Let {X,X _n ; n ≥ 1} be a sequence of i.i.d. random variables with values in a measurable space \((\mathbb{S},\mathcal{S})\) such that \(\mathbb{E}|h(X_1 ,X_2 ,...,X_m )| < \infty \), where h is a measurable symmetric function from \(\mathbb{S}^m \) into ℝ = (−∞,∞). Let \(\{ w_{n,i_1 ,i_2 ,...i_m } ;1 \leqslant i_1 < i_2 < \cdots i_m \leqslant n,n \geqslant m\} \) be a matrix array of real numbers. Motivated by a result of Choi and Sung (1987), in this note we are concerned with establishing a strong law of large numbers for weighted U-statistics with kernel h of degree m.

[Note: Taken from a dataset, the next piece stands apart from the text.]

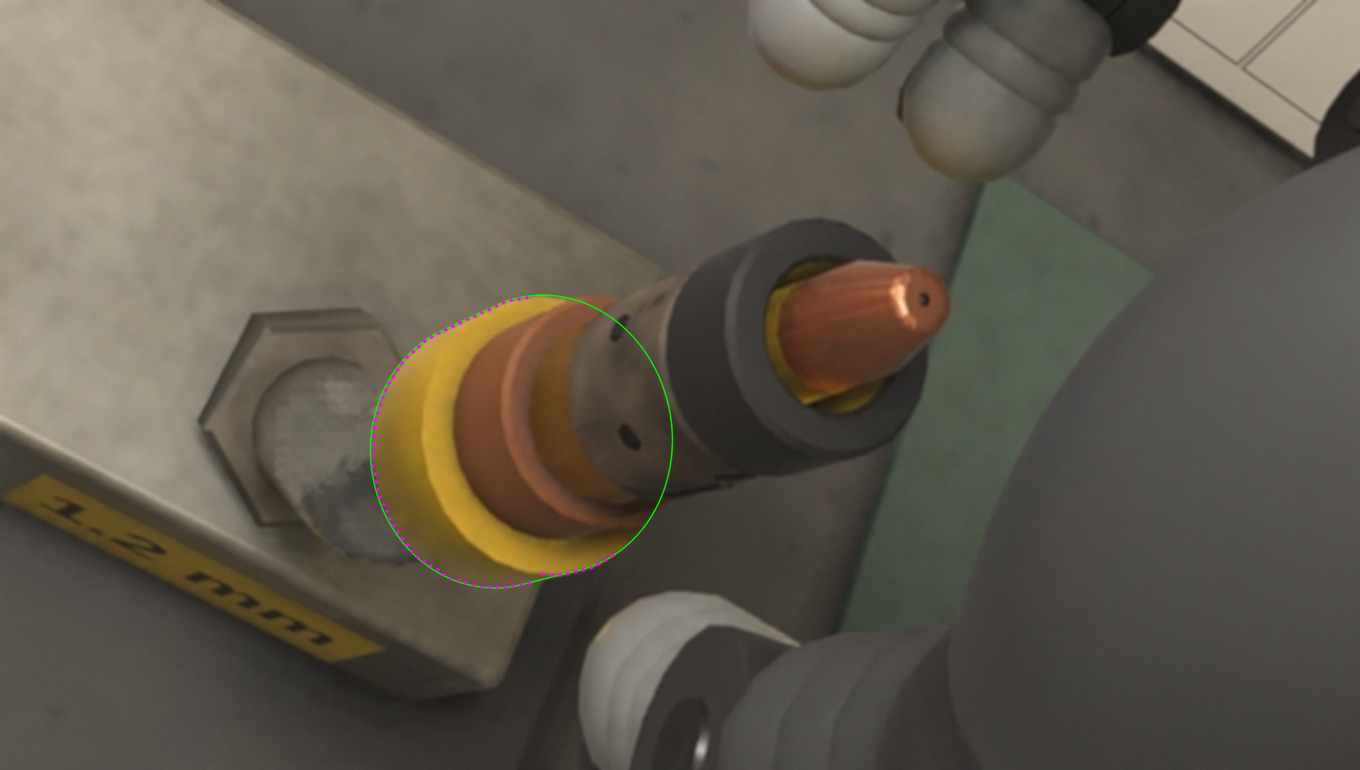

We show that

$\mathop {\lim }\limits_{n \to \infty } \frac{{m!(n - m)!}} {{n!}}\sum\limits_{1 \leqslant i_1 < i_2 < \cdots i_m \leqslant n} {w_{n,i_1 ,i_2 ,...,i_m } (h(X_{i_1 } ,X_{i_2 } ,...,X_{i_m } ) - \theta ) = 0} a.s. $

whenever sup _n≥m \(\max _{1 \leqslant i_1 < i_2 < \cdots i_m \leqslant n} |w_{n,i_1 ,i_2 , \cdots ,i_m } | < \infty \) where \(\theta = \mathbb{E}h(X_1 ,X_2 ,...,X_m )\). The proof of this result is based on a new general result on complete convergence, which is a fundamental tool, for array of real-valued random variables under some mild conditions.